BELLINZONA – Cercasi candidati… su Facebook per Ticino&Lavoro. Giovanni Albertini ha esordito in politica con l’allora PPD ma se ne è ben presto staccato per dedicarsi al mondo dei disoccupati, con la sua Associazione Ticino&Lavoro, fondata otto anni fa.
“Va alla grande. Stiamo riuscendo ad aiutare diverse persone a trovare lavoro, grazie anche alla mia azione di collocatore volontario”, ci dice con entusiasmo.
Ma non si ferma qui: Ticino&Lavoro per la prima volta presenterà una lista alle cantonali. E trovare candidati non è sempre facile. Per questo Albertini si è affidato a Facebook: “Sto cercando dei candidati per le prossime Elezioni Cantonali (aprile 2023) per il Movimento Ticino&Lavoro - MTL. Niente riunioni, niente soldi, solo sostegno mettendovi in lista. Ormai sapete tutti cosa facciamo di concreto con Ticino&Lavoro! Sono disperato da una parte e triste dall’altra perché nemmeno a pregare trovo qualcuno! Se avete pietà e senso di generosità nei miei confronti contattatemi, basta una firma!”.

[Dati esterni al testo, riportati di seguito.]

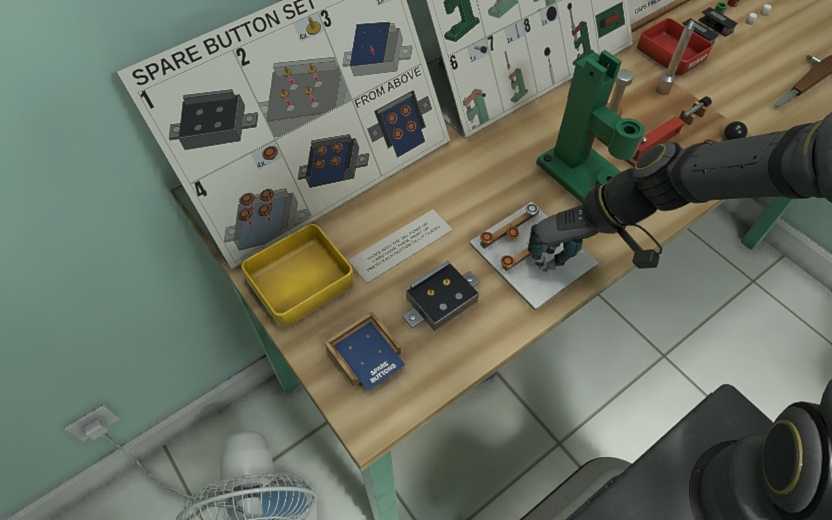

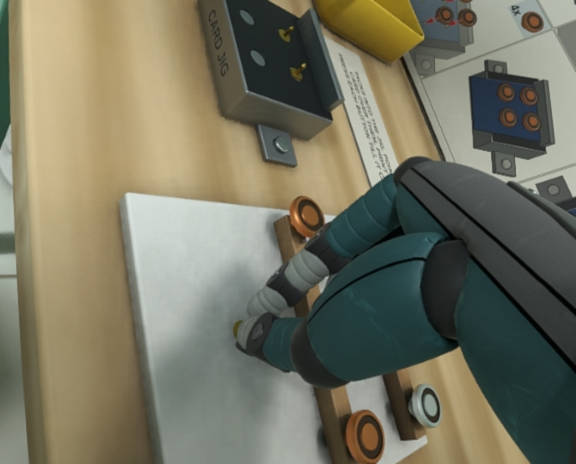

Un post tra il serio e il faceto che ha avito successo, perché in poche ore si sono fatte sentire una ventina di persone. Il sogno è quello di ottenere un seggio in Gran Consiglio, per portare avanti le tematiche che emergono quotidianamente interagendo con i disoccupati, in particolare in favore del ceto medio, “che ormai si sta sempre più erodendo”. Sarà una campagna elettorale a zero spese. “I soldi che incassiamo li vogliamo usare per i nostri progetti. Per dire, con quanto ottenuto dopo essere entrati in Consiglio Comunale a Lugano, circa 13mila franchi, ho potuto impegnarmi come desideravo a fare il collocatore volontario e abbiamo rifatto il sito. Ogni franco eventualmente incassato dalla politica verrebbe usato per i nostri progetti a favore dei disoccupati e di chi è in difficoltà”.
Qui Albertini lancia la prima stoccata ai politici, a chi spende cifre considerevoli per essere eletto. “Dovrebbero utilizzare quel che guadagnano con la vita politica per i bisogni della gente, non per il proprio tornaconto personale, voltando le spalle a coloro che dicono di voler tutelare”.

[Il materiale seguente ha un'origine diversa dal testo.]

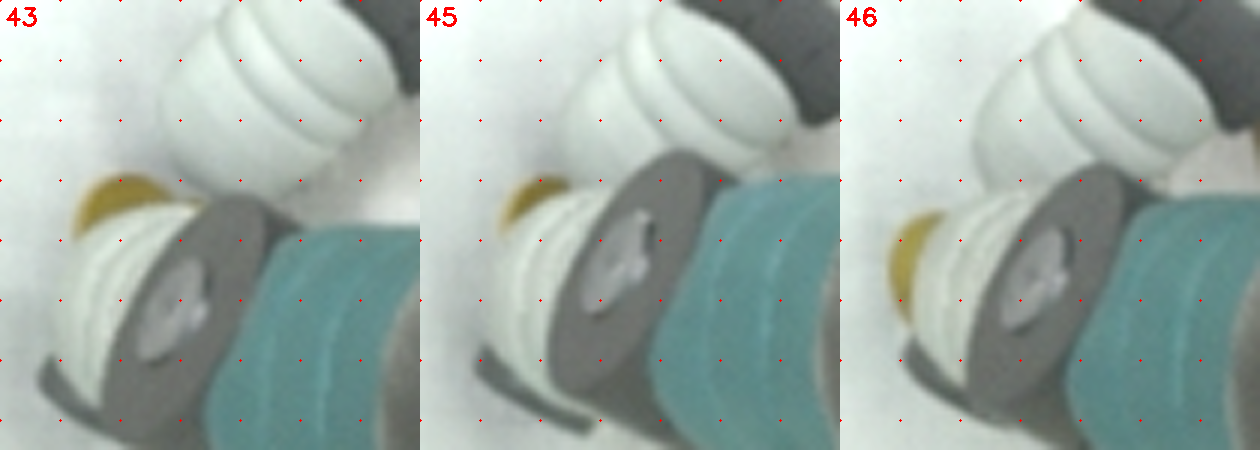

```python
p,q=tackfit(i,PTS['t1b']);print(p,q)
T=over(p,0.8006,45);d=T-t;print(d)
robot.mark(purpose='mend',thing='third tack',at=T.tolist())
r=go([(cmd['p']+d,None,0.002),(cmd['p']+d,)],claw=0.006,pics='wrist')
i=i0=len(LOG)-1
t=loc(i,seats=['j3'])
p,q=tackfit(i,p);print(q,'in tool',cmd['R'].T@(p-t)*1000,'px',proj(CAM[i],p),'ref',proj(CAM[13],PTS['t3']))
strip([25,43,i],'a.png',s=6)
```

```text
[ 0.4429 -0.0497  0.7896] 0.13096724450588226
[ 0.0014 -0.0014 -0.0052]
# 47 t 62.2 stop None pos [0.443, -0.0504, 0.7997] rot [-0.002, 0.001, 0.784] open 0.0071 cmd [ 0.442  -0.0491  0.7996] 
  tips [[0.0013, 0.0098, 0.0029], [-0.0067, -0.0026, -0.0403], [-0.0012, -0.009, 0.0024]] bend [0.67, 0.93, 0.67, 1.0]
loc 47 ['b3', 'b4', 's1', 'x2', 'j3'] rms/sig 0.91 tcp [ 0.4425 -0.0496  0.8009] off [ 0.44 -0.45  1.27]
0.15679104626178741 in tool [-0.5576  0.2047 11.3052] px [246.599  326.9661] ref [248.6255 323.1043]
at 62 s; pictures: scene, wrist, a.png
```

Ticin&Lavoro da anni ha le idee chiare su che cosa servirebbe per migliorare il mercato del lavoro. “Ci vorrebbero in primis una riforma degli URC e l’insegnamento del tedesco sin da piccolini. Ma anche una riformulazione del servizio di orientamento professionale, sia per gli studenti che per i disoccupati. È necessario che si venga guidati verso le professioni dove ci sono posti vacanti e dove ci sarà richiesta e che andranno per la maggiore. Non si possono indirizzare tutti verso lavori amministrativi, per esempio. E penso a lavori come il cuoco o il cameriere, che con gli stipendi attuali difficilmente permettono di arrivare a fine mese, a meno che non si va a vivere in Italia”.
“La politica negli ultimi vent’anni non ha risolto nulla”, incalza Giovanni Albertini. Perché passare da iniziative legate strettamente al mondo del lavoro ad altre più ampie è un attimo: “Qui abbiamo gli stipendi più bassi ma paghiamo più cassa malati e più imposte di circolazione. È decisamente qualcosa di contorto e si dovrebbe lavorare a livello cantonale e nazionale. Ci vorrebbe una sorta di linea verde o arancione per le zone di confine, che necessitano di agevolazioni nelle spese fisse”.
Albertini oltre a rivendicazioni per il lavoro vorrebbe tematizzare l’innovazione. “Mi piacerebbe spingere il Ticino a osare sempre di più, a diventare un luogo attrattivo dove vivere. In questo modo si creerebbero posti di lavoro, è tutto un circolo virtuoso”.
La sua attenzione va al ceto medio. “Lo chiamiamo ancora così però di fatto non esiste più. Cito le famiglie, dove si è costretti a lavorare in due per far fronte alle spese con asili che costano un terzo di stipendio. Io darei anche un sostegno ai nonni in pensione che si occupano dei nipotini. E interverrei sulle pensioni, che così come molti stipendi non si adattano al caro vita da anni”.
Non solo politica. Anche l’Associazione ha tante idee. L’obiettivo primario è quello di farsi conoscere da quei datori di lavoro che non usano i social e non sono quindi a conoscenza del servizio gratuito offerto, in modo da ampliare il bacino di contatto tra disoccupanti e potenziali aziende disposte a assumere personale domiciliato.